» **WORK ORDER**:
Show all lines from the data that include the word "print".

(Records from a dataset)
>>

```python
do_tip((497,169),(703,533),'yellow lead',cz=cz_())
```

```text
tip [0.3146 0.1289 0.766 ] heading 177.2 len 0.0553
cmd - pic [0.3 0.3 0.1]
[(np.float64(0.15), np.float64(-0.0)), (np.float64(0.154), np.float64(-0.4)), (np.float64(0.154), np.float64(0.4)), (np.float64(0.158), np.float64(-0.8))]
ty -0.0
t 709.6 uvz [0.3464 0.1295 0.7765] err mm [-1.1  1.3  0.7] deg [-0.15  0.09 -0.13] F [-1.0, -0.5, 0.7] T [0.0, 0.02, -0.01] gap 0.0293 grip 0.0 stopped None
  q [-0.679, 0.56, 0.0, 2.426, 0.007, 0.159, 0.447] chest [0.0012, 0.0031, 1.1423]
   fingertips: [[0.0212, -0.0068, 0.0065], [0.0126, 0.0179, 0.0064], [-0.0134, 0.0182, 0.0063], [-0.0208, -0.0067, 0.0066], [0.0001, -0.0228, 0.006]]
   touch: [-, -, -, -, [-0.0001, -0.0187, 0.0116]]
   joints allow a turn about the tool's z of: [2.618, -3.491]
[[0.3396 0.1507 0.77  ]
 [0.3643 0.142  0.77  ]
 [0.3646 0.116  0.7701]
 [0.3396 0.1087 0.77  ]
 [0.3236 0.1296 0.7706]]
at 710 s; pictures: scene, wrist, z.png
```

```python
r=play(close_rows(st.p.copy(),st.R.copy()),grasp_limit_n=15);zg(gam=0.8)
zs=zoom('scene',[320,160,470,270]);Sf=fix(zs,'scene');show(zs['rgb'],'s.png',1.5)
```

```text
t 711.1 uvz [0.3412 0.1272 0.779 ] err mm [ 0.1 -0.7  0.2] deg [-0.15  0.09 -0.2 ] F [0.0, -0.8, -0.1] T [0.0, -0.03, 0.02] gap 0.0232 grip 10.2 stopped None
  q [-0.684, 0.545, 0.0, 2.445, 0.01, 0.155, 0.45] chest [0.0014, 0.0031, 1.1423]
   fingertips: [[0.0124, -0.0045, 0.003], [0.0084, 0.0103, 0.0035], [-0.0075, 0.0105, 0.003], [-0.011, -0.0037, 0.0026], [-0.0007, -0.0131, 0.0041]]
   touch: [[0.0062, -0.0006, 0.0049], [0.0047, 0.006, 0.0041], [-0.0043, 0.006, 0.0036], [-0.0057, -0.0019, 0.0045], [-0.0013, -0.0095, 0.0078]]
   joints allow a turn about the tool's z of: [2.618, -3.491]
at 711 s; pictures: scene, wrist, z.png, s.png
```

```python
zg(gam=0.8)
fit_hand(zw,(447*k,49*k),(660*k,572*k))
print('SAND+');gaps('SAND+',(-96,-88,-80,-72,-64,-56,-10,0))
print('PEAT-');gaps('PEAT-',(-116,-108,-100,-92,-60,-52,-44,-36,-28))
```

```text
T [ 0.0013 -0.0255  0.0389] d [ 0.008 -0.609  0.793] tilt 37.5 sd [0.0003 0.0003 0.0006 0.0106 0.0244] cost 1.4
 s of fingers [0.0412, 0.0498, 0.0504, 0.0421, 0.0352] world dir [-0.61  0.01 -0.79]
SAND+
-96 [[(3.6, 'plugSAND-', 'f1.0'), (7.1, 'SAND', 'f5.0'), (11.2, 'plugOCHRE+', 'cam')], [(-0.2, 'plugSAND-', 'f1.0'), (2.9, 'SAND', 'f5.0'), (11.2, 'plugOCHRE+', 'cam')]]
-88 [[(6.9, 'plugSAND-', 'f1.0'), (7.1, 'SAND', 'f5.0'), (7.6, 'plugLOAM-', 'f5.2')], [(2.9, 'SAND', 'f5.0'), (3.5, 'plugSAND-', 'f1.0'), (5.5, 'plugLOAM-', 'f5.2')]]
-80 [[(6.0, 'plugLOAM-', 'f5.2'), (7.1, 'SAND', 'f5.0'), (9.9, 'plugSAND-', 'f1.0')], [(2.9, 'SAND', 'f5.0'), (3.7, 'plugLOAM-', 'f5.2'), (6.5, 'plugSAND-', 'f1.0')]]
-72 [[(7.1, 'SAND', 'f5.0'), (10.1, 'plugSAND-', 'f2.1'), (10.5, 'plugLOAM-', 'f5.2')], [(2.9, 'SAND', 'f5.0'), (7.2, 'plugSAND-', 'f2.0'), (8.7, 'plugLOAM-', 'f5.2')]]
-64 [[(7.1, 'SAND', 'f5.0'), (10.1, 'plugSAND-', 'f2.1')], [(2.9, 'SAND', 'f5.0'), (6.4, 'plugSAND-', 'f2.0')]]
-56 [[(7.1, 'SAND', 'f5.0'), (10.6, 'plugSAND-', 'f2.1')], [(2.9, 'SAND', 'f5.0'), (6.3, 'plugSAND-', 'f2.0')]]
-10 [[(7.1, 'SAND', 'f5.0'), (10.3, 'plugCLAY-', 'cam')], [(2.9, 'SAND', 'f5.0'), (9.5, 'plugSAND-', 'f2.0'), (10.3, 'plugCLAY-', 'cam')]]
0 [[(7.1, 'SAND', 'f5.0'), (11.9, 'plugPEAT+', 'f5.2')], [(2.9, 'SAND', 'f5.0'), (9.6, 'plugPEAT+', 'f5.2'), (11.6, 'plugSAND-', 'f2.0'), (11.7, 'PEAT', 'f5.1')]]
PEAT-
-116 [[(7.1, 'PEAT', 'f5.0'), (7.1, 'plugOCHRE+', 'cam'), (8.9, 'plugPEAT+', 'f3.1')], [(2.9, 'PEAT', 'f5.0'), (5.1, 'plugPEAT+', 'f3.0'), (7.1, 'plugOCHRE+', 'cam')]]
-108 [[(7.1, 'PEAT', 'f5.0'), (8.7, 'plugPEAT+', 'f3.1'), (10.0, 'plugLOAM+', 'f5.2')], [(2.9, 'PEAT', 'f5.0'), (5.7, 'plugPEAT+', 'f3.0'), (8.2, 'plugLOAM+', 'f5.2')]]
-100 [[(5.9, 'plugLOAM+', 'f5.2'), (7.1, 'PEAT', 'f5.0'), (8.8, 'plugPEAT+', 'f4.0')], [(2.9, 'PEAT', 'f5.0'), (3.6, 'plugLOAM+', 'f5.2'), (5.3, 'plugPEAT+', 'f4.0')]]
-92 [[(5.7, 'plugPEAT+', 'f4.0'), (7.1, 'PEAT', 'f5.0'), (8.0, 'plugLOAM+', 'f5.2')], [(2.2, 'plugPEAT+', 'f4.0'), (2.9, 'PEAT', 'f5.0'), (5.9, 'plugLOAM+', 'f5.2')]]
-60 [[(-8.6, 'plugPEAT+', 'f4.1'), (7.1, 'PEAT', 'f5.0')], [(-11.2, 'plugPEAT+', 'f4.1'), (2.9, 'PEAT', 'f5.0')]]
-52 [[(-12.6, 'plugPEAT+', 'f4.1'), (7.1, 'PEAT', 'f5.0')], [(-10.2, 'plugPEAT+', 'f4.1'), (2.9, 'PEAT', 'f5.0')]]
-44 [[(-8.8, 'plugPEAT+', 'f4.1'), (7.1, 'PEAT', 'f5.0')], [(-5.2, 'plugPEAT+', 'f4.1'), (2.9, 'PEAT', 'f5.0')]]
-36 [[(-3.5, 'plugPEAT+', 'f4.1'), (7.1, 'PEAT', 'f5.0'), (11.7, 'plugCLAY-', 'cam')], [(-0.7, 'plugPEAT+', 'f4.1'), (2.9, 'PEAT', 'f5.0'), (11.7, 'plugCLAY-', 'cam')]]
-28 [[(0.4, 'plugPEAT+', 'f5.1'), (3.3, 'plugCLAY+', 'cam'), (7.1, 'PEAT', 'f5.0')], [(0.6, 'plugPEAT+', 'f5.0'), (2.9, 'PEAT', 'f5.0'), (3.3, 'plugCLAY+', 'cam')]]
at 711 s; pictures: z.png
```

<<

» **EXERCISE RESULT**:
print('SAND+');gaps('SAND+',(-96,-88,-80,-72,-64,-56,-10,0))
print('PEAT-');gaps('PEAT-',(-116,-108,-100,-92,-60,-52,-44,-36,-28))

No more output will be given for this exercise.